The next set of beneficiaries includes the tokenization protocols themselves, which provide platforms for bringing traditional assets into on-chain software applications (Chart 6). Many such providers do not govern tokens (e.g., Securitize, Superstate), but some do.
For example, Ondo Finance, which issues tokenized government bond products, and Centrifuge, a part of the financial crypto space that tokenizes credit products, should be considered by investors for the nature of governance rights they confer and whether they confer any rights to protocol revenue before considering these tokens.

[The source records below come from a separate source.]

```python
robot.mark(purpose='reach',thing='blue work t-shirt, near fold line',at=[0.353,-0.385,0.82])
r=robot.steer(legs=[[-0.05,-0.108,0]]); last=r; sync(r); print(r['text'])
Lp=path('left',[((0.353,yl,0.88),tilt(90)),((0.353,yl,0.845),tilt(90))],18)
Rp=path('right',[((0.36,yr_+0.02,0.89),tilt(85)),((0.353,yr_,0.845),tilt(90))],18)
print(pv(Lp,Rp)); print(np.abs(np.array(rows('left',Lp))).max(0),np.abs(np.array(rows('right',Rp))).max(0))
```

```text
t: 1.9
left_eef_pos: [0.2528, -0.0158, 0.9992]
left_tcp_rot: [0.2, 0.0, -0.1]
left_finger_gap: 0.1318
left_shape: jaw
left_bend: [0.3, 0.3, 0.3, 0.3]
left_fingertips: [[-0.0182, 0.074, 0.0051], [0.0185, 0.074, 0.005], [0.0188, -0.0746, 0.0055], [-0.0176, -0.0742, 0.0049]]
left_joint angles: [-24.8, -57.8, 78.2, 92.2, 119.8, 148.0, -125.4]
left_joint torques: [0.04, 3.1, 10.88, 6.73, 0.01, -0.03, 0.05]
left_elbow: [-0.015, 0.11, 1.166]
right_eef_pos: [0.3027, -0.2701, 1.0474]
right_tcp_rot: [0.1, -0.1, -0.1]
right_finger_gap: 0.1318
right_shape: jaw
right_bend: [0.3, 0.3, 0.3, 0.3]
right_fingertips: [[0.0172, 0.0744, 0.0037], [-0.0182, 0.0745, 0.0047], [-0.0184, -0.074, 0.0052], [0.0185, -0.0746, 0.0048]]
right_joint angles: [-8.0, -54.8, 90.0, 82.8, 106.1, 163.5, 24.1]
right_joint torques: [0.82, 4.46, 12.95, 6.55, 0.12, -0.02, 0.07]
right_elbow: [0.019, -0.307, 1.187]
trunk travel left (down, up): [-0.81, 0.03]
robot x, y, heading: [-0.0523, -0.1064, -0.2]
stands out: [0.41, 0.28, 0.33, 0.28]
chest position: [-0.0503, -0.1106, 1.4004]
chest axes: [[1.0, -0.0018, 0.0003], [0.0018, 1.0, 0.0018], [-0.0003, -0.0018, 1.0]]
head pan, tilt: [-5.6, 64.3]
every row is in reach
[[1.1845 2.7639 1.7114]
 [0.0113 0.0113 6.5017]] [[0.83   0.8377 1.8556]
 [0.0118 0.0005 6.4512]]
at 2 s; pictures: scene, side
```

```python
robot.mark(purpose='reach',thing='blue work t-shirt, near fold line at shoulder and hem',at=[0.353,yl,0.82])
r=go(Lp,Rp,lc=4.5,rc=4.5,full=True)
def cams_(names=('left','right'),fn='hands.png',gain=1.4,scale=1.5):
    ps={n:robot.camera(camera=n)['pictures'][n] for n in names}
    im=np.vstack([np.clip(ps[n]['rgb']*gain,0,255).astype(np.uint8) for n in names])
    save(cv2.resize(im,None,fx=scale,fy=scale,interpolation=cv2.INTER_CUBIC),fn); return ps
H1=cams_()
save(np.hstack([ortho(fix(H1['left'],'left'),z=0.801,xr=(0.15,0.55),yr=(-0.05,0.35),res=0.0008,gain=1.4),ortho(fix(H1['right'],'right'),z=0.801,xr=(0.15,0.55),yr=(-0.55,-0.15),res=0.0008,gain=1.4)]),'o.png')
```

Chart 6: Year-to-date returns for some tokenization protocols

Finally, the increase in blockchain activity resulting from tokenization may support many other components in the crypto ecosystem. For example, Chainlink hopes its Cross-Chain Interoperability Protocol (CCIP) can provide core infrastructure for message passing data across blockchains (including private and public chains). Similarly, the Biconomy protocol provides certain technical processes that can help traditional financial institutions interact with blockchain technology (e.g., "paymaster" services, allowing users to pay gas fees with tokens other than native blockchain tokens).
Chainlink and Biconomy are both part of our utility and service crypto space.
Tokenization Vision
In conclusion, many digital business use cases are transitioning from closed platforms hosted by centralized intermediaries to open and decentralized platforms based on public blockchain infrastructure, and tokenization is just one of many blockchain adoption trends.
But given the scale and scope of global capital markets, it may be an important trend, and if public chains can match borrowers and lenders (or asset issuers and investors) and demediate existing fintech, the increase in network activity should accrue value to public chain tokens.